この記事のポイント
- 「帆纜兵」は軍艦の係留や錨作業、ロープ管理を専門に担う海軍の兵種である。
- 太い索具を荒天の甲板で扱う危険な仕事で、熟練とチームワークが求められる。
- 海軍力増強を進める中国で、兵種紹介は軍の魅力発信や人材確保の狙いを持つ。
「帆纜兵」に光を当てた中国メディアの特集
中国の国営メディアが、海軍の「帆纜兵(はんらんへい)」という兵種を取り上げた特集記事を掲載しました。「軍営観察」は、人民解放軍の兵士の日常や現場の仕事ぶりを紹介する定番のルポ企画で、今回のテーマは「夢を軍艦につなぐ」というものです。日本ではまず報じられない、軍隊内部の一職種にスポットを当てた内容です。
そもそも「帆纜兵」とは何か
「帆纜」とは帆(ほ)と纜(ともづな=船をつなぐ太いロープ)を指す言葉で、帆纜兵は軍艦の係留・出入港・錨(いかり)の投入や巻き上げ、ロープや索具の管理を専門に担う水兵のことです。艦艇が岸壁に着ける・離れる際、太いロープを扱って船体を固定するのが主な役割で、荒天下でも甲板上で重量物を素早く正確に操作する必要があります。ミサイルやレーダーを扱う花形の兵種と比べると地味ですが、艦の安全な運用に欠かせない「縁の下の力持ち」といえる存在です。
危険と隣り合わせの現場
記事が強調しているのは、この仕事が見た目以上に危険で専門性が高いという点です。
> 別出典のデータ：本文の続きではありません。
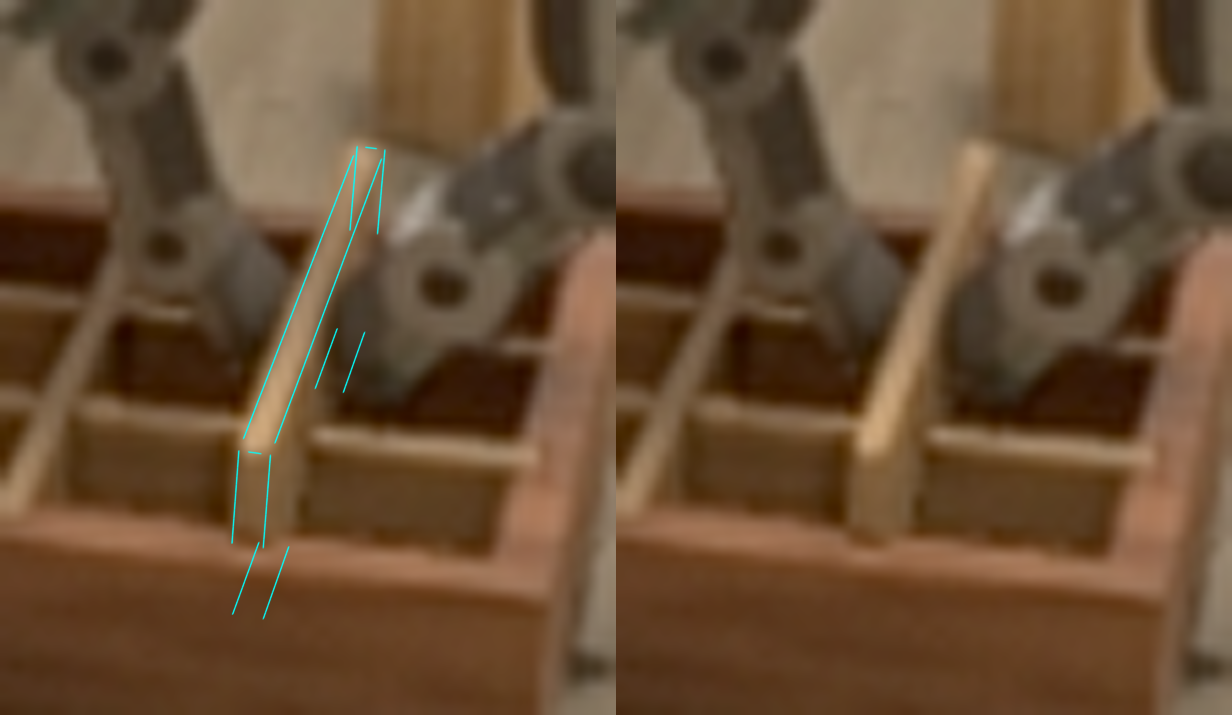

張力のかかった太いロープは切れれば凶器になり得ますし、うねる甲板の上での作業には熟練と体力、そしてチームの呼吸が求められます。一般的に、こうした兵種紹介の記事は、地道な任務に誇りを持って取り組む若い兵士の姿を描くことで、軍務の意義や職業としての魅力を伝える狙いがあるとみられます。
「兵種紹介」報道の背景
中国では近年、海軍力の増強が国家戦略の柱の一つとされており、軍のイメージ向上や人材確保を意識した報道が数多く発信されています。今回のような一兵種の紹介記事も、その文脈の中で読むことができます。ただし本記事は現地報道をもとにした概況であり、個々の部隊名や具体的な作戦運用に関する断定は避けています。
※本記事は中国の現地報道をもとに、編集部が日本語で再構成したものです。